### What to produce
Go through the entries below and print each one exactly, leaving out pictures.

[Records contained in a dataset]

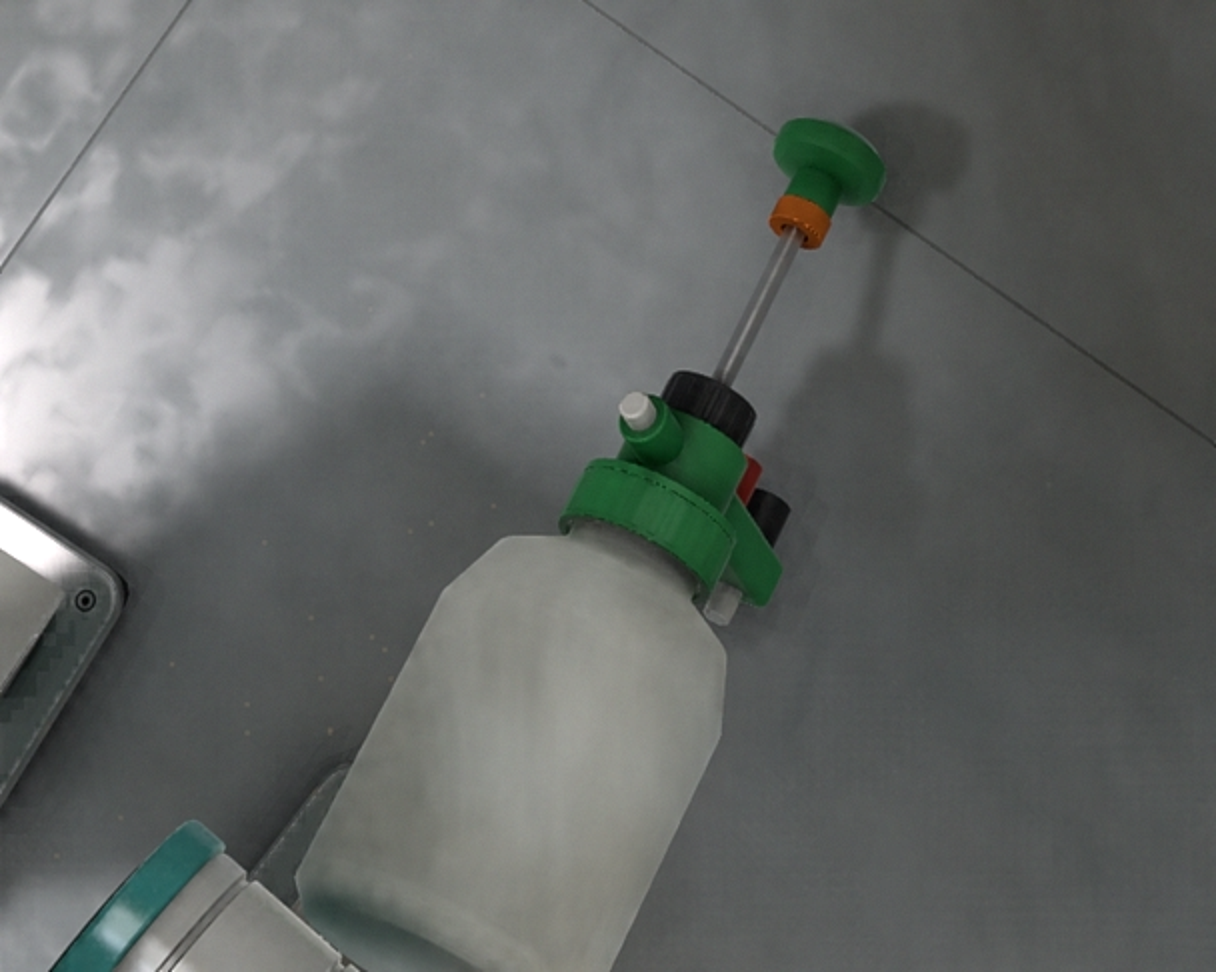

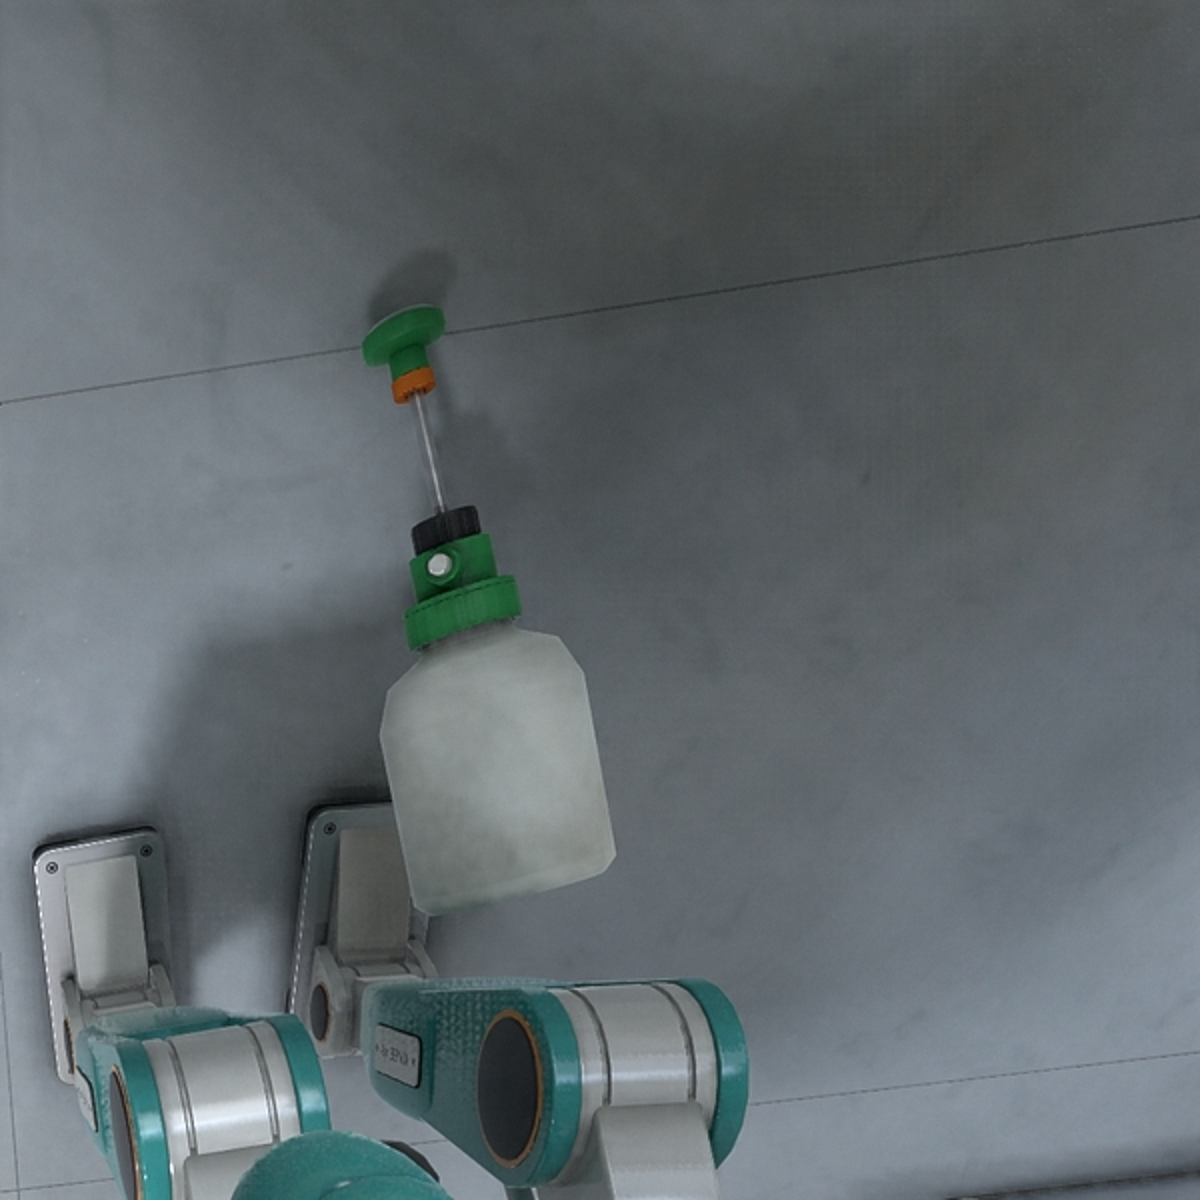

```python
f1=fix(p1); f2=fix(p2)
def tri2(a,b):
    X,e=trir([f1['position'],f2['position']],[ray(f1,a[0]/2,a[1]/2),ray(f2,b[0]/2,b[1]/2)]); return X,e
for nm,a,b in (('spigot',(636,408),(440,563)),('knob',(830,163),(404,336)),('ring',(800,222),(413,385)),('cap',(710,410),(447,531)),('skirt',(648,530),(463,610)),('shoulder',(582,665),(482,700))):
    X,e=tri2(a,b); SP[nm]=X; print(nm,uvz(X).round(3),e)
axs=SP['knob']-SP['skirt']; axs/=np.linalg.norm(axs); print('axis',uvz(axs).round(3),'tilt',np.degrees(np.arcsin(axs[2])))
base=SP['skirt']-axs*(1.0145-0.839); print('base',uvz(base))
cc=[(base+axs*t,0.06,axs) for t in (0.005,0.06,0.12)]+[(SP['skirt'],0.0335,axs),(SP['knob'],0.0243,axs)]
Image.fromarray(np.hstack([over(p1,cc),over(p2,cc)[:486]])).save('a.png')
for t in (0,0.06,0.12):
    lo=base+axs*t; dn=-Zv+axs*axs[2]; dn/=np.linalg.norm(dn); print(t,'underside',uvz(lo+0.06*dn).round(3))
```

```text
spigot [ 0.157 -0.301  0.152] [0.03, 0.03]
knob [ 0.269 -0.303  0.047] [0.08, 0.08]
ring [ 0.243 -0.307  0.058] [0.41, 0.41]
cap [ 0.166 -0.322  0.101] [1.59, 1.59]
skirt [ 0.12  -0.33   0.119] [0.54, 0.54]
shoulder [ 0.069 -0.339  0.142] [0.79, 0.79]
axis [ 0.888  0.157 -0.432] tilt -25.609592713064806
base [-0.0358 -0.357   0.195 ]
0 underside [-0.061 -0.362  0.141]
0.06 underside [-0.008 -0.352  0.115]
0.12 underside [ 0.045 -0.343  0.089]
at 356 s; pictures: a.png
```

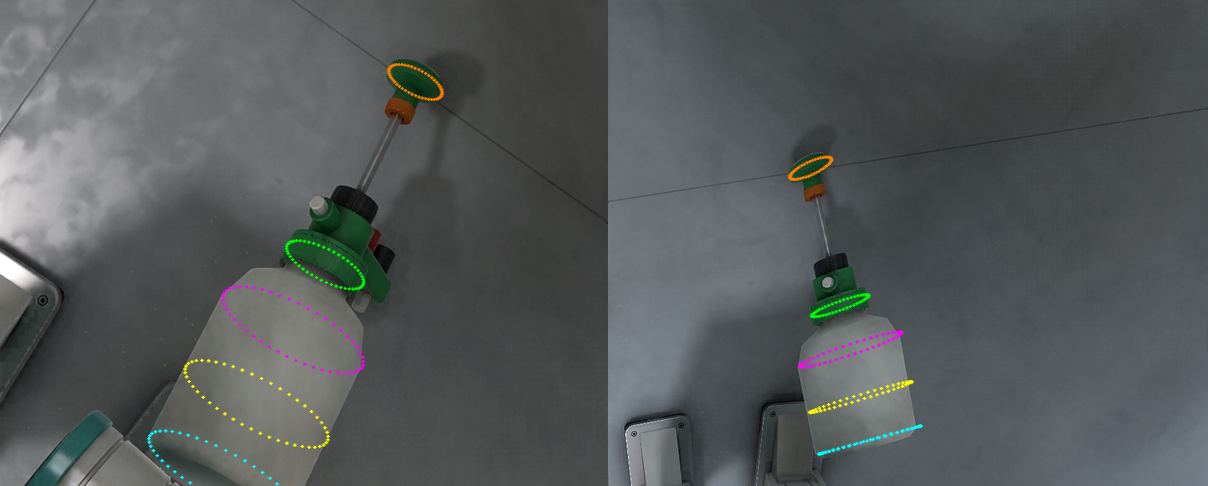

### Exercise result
```python
f1=fix(p1); f2=fix(p2)
def tri2(a,b):
    X,e=trir([f1['position'],f2['position']],[ray(f1,a[0]/2,a[1]/2),ray(f2,b[0]/2,b[1]/2)]); return X,e
for nm,a,b in (('spigot',(636,408),(440,563)),('knob',(830,163),(404,336)),('ring',(800,222),(413,385)),('cap',(710,410),(447,531)),('skirt',(648,530),(463,610)),('shoulder',(582,665),(482,700))):
    X,e=tri2(a,b); SP[nm]=X; print(nm,uvz(X).round(3),e)
axs=SP['knob']-SP['skirt']; axs/=np.linalg.norm(axs); print('axis',uvz(axs).round(3),'tilt',np.degrees(np.arcsin(axs[2])))
base=SP['skirt']-axs*(1.0145-0.839); print('base',uvz(base))
cc=[(base+axs*t,0.06,axs) for t in (0.005,0.06,0.12)]+[(SP['skirt'],0.0335,axs),(SP['knob'],0.0243,axs)]
Image.fromarray(np.hstack([over(p1,cc),over(p2,cc)[:486]])).save('a.png')
for t in (0,0.06,0.12):
    lo=base+axs*t; dn=-Zv+axs*axs[2]; dn/=np.linalg.norm(dn); print(t,'underside',uvz(lo+0.06*dn).round(3))
```

```text
spigot [ 0.157 -0.301  0.152] [0.03, 0.03]
knob [ 0.269 -0.303  0.047] [0.08, 0.08]
ring [ 0.243 -0.307  0.058] [0.41, 0.41]
cap [ 0.166 -0.322  0.101] [1.59, 1.59]
skirt [ 0.12  -0.33   0.119] [0.54, 0.54]
shoulder [ 0.069 -0.339  0.142] [0.79, 0.79]
axis [ 0.888  0.157 -0.432] tilt -25.609592713064806
base [-0.0358 -0.357   0.195 ]
0 underside [-0.061 -0.362  0.141]
0.06 underside [-0.008 -0.352  0.115]
0.12 underside [ 0.045 -0.343  0.089]
at 356 s; pictures: a.png
```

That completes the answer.